Statoil, Petoro and Exxon to tie-back Svalin to Grane

Svalin is made of two fields, Svalin M which was discovered in 2008 and Svalin C which was discovered in 1992.

Svalin is located in Block 25/11 in the North Sea, between the Grane and Balder fields, about six kilometers south-west of the Grane platform at a water depth of 125 meters. 

The recoverable reserves are estimated to 75 million barrels oil equivalent (BOE)  with similar volumes in Svalin M and Svalin C.

The working interests in Svalin field are shared between:

 – Statoil 57% who is the operator

 – Petoro 30%

 – ExxonMobil 13%

This month, Statoil and its partners submitted their plan for development and operation (PDO) to the Ministry of Petroleum and Energy.

The Svalin development time frame has been defined in order to mitigate the depletion of the Grane  oil and gas field releasing free capacities to be processed on the Grane platform.

Svalin will produce heavy crude oil as today Grane does.

Svalin will be tied-back to the Grane platform and developed in two parts

 – Svalin M well will be drilled from the Grane platform

 – Svalin C will be developed sub-sea with a six-kilometre-long flowline to the Grane platform.

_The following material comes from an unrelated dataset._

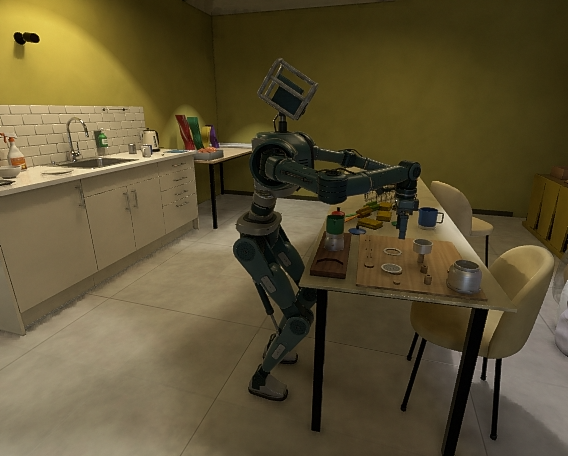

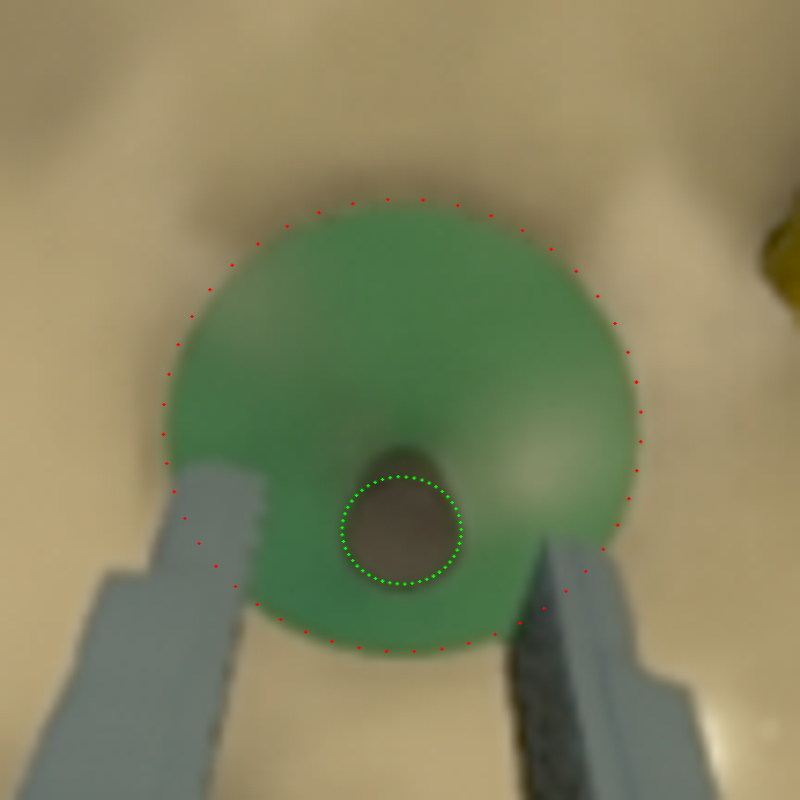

Svalin heavy crude oil will share Grane processing and export facilities and will be transported from the Grane platform through the existing pipeline for storage and shipment from the oil terminal at Sture.

Anyway the gas compression unit on the Grane platform will be modified to meet Svalin gas requirements.

Statoil, Petoro and ExxonMobil awarded the engineering, procurement and construction (EPC) contract to:

 – Aker Subsea for the sub-sea production system

 – Subsea 7 for the pipeline and marine operations

Svalin development capital expenditure is estimated around $750 million (NOK 4.5 billlion)

Statoil “Fast Track” development concept

According to Statoil definition the fast track development refers to projects which may be developed in using only well known solutions and existing infrastructures.

Statoil developed this fast track concept as most oil and gas fields of the Norwegian continental shelf (NCS) are very similar in terms of required sub-sea and offshore technologies.

Beside of the giant fields, most of the new discoveries are related to small oil and gas fields, called marginal fields,  which have no chance to be profitable with conventional engineering and development approaches.

These oil and gas marginal fields are numerous in the Norwegian continental shelf (NCS) and request standard solutions to be put in production at minimum capital expenditure and lead time.

Since Statoil production is depleting in the NCS because of the old fields maturing, Statoil must increase production by one third.

These marginal oil and gas fields offer a great opportunity to meet this target in a minimum period of time.

In practice the Statoil fast track concept is based on:

 – 50 % reduction of the development time

 – Standardize equipment

 – Deployment of standard solutions

 – Reduce project time frame from 5 to 2.5 years

 – Higher profitability

 – Maximization of the NCS 

The first Statoil fast track project was Visund South in the NCS to come on stream in 2012.

Then Statoil launched a first series of fast track projectsKatla, Vigdis Nordøst, Hyme, Visund Nord, Gamma/Harepus, Snorre B template, Fossekall/Dompap and Vilje Sør

With Svalin, Statoil will have had implemented eight of these fast track projects providing additional 100,000 BOE/d by 2014.

According to Statoil, Petoro and ExxonMobil scedule, Svalin M should be completed at the end of 2013 and Svalin C on mid-summer 2014.